The geometry is the thing. Nine spheres arranged as a body-centred cubic unit cell: eight at the corners of an invisible cube, one at the dead centre. Of the nine, only six are open to visitors — the three upper outer spheres carry no vertical supports and stay closed to minimise the structural load of foot traffic. That absence is part of the logic. Waterkeyn's original plan called for no leg supports at all on the lower outer spheres either, but wind tunnel tests revealed that an 80 mph gust would topple the whole structure. The support columns appeared quietly, a concession to Belgian weather.

At night, LED strips integrated into the steel meridian plates of each sphere light up in sequence — a visual approximation of an electron ranging around its nucleus. Ingo Maurer, the German industrial designer, handled the interior lighting after the renovation. The central tube still carries a lift that once ran at 5 metres per second, fast enough to put 22 people at the top sphere in 23 seconds — the fastest in Europe when it opened.
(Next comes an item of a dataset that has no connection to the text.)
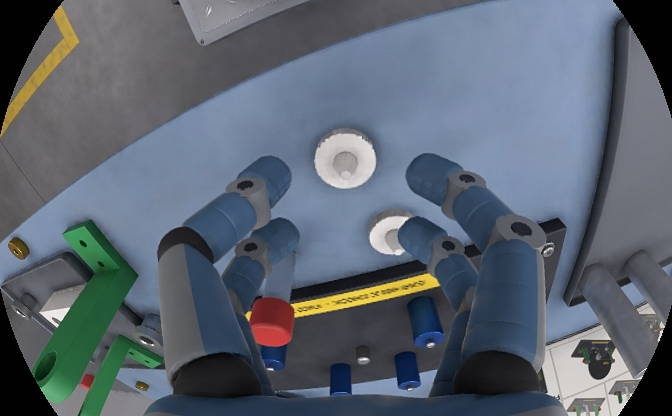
The name itself is a portmanteau of atom and aluminium, coined before the aluminium was gone.

What to Spot

Three of the nine spheres — the upper outer trio — have no support columns beneath them and no public access; seen from ground level, they sit visibly unsupported at the upper corners of the cubic arrangement, set apart from the six spheres with visible connecting tubes and legs below.

Bonus Finds

  • The boomerang-shaped roof of the reception pavilion added during the 2004–2006 renovation — a low modernist gesture at the base of the structure, distinct in form from everything above it.
  • The concrete esplanade at the foot of the building, rebuilt during renovation, features a continuous bench running its perimeter — the long step and bench are visible from the approach and were not part of the original 1958 design.
  • The oblique connecting tubes between spheres contain some of the longest escalators in Europe; the longest runs 35 metres — the angle of the tubes makes this visible from outside as a diagonal geometry cutting through the structure.
  • Pieces of the original aluminium cladding removed during the 2004–2006 renovation were sold as souvenirs; a triangular section roughly 7 feet long sold for €1,000. The Atomium's own shop carries documentation on this — worth checking for any surviving display panels on the history of the renovation.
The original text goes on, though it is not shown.